Saturn Return is a tremendous gift. It gives us a chance to get it right. It realigns us with our truth, with ourselves.


Thank you Saturn.



***

This week's affirmation: I embrace change.

Monday, July 5, 2010

The Quest for Perfection




I started this blog four weeks ago and, though I hoped people would read it, I did not expect people to react so strongly to it. I did not expect people (friends and strangers alike) to send me words of thanks, of understanding, of encouragement, of support. I did not expect this blog to mean something to so many in such a short amount of time. I did not expect this blog to mean so much to me. And I certainly did not expect this blog to inspire one of the most fascinating women I have ever known (a cherished friend) to start sharing a blog of her own (which she had been writing in secret).


Thank you to those of you who have read, commented, and emailed. It is a wonderful (if somewhat jarring) feeling to know that the words I put “out there” rouse something “in here” (I am touching my heart) for so many of you.


However - and I write these words with nothing but affection and appreciation for all of you - I do not blog for you. I blog for myself.


I love that my words have meant something to others. It is my sincerest hope that my exploration of wellness and my wanderings along its path will motivate others to seek a more balanced way of life. It is my dream that dreamers worldwide will dream a new worldview into being.


But the main purpose of this blog is not to entertain or enlighten. The purpose is simply to share.


And I need this fact to be clear, in my own head, or else the self-imposed pressure to make this blog “good enough” will invite the fear of failure to penetrate my mind and poison my thoughts, stifling my voice and killing my creative potential.


This has happened before. (In fact, it was happening today as I wrestled with writers' block and felt like I had nothing inspiring to say).


The fear of failure (or the quest for perfection) has followed me, haunted me, taunted me, and crippled me time and time and time again.
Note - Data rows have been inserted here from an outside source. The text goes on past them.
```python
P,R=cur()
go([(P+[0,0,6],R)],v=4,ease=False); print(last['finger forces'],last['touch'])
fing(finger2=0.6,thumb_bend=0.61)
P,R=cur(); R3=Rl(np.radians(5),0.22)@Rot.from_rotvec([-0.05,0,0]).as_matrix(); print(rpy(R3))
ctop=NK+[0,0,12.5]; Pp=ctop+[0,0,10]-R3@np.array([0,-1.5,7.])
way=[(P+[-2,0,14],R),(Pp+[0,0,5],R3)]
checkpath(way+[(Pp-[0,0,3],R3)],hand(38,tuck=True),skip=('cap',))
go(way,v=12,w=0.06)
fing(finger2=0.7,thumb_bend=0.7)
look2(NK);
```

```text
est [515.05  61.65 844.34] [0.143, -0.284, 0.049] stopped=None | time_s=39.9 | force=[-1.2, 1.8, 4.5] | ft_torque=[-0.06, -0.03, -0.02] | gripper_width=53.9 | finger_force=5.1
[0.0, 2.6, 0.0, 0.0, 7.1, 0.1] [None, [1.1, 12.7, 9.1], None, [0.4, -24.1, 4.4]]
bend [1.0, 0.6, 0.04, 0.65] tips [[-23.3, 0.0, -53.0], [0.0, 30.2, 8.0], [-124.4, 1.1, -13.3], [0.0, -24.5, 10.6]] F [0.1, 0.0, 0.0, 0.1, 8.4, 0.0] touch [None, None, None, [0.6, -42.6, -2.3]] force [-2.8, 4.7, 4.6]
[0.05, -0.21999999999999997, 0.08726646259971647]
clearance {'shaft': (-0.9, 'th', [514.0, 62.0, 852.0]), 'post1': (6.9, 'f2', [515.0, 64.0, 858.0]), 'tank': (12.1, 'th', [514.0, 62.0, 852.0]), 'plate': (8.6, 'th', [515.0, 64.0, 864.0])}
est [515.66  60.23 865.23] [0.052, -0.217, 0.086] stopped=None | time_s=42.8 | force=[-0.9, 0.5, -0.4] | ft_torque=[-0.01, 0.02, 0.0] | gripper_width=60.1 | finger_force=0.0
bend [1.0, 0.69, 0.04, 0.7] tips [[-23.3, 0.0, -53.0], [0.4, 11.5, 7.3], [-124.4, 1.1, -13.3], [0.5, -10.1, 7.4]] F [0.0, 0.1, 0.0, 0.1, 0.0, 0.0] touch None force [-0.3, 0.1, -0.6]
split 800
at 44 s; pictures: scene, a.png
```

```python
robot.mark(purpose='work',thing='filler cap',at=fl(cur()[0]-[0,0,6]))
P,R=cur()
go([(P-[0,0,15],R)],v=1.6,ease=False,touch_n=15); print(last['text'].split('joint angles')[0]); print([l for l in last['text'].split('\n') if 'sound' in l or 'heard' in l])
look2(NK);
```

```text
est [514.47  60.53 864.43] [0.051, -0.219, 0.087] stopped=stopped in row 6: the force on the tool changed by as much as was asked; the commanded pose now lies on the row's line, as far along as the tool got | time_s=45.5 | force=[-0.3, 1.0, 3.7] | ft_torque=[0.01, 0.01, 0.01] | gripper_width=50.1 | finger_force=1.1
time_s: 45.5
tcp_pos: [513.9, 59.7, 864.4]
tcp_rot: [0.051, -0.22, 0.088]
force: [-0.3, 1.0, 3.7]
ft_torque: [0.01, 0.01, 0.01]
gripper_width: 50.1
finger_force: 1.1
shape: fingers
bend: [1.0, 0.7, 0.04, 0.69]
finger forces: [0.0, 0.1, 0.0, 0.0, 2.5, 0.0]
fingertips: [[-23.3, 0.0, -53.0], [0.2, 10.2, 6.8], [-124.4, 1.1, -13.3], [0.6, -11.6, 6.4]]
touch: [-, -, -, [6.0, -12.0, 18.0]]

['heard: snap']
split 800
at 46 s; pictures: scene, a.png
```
The fear of failure is the fear of life. It stems from the deep-seated belief that I am not “good enough.” Or strong enough, smart enough, pretty enough. It is a fear that slithers its way into the heart and destroys all feelings of faith, trust, well-being. It makes the journey one of struggle and strife. The world becomes a battlefield.


The quest for perfection is, in essence, the exact same thing. One who seeks perfection is undoubtedly terrified of failure. The seeking of perfection is the denying of the divine that dwells within every one of us. It is a rejection of self-love and acceptance. It is an all-encompassing emotion of inadequacy, of incompetence. It comes from a place of unease and it infuses our days with anxiety and pain.


I do not know why or how or when my debilitating fear of failure started or when my adventure on this planet became a hopeless hunt for perfection. I am not that interested in the why or the how or the when. I am only interested in (and grateful for) my emerging awareness of the detrimental consequences of fear-based living and my newfound courage to embrace a more free-flowing way of life.


I am already perfect. So are you. So is everything.


So is this blog.


It doesn’t matter whether my posts are published on Monday mornings or evenings. It doesn’t matter whether my posts are published regularly at all. It doesn’t matter whether my writing is deemed satisfactory or not. It doesn’t matter whether my words inform or inspire or influence or not. It doesn’t matter who reads this blog and it certainly doesn’t matter who judges this blog.


All that matters is that I am here, right now, writing. And in this precious, precious moment unlike any other moment, I am not afraid of failing nor am I seeking an impossible ideal. Like a child, untouched by criticism, worry, or doubt, I make my way along the path, skipping to the beat of my own heart.


I write. I reflect. I learn. I share.


And this, I know, is “good enough.”



***

This week’s affirmation: I trust life.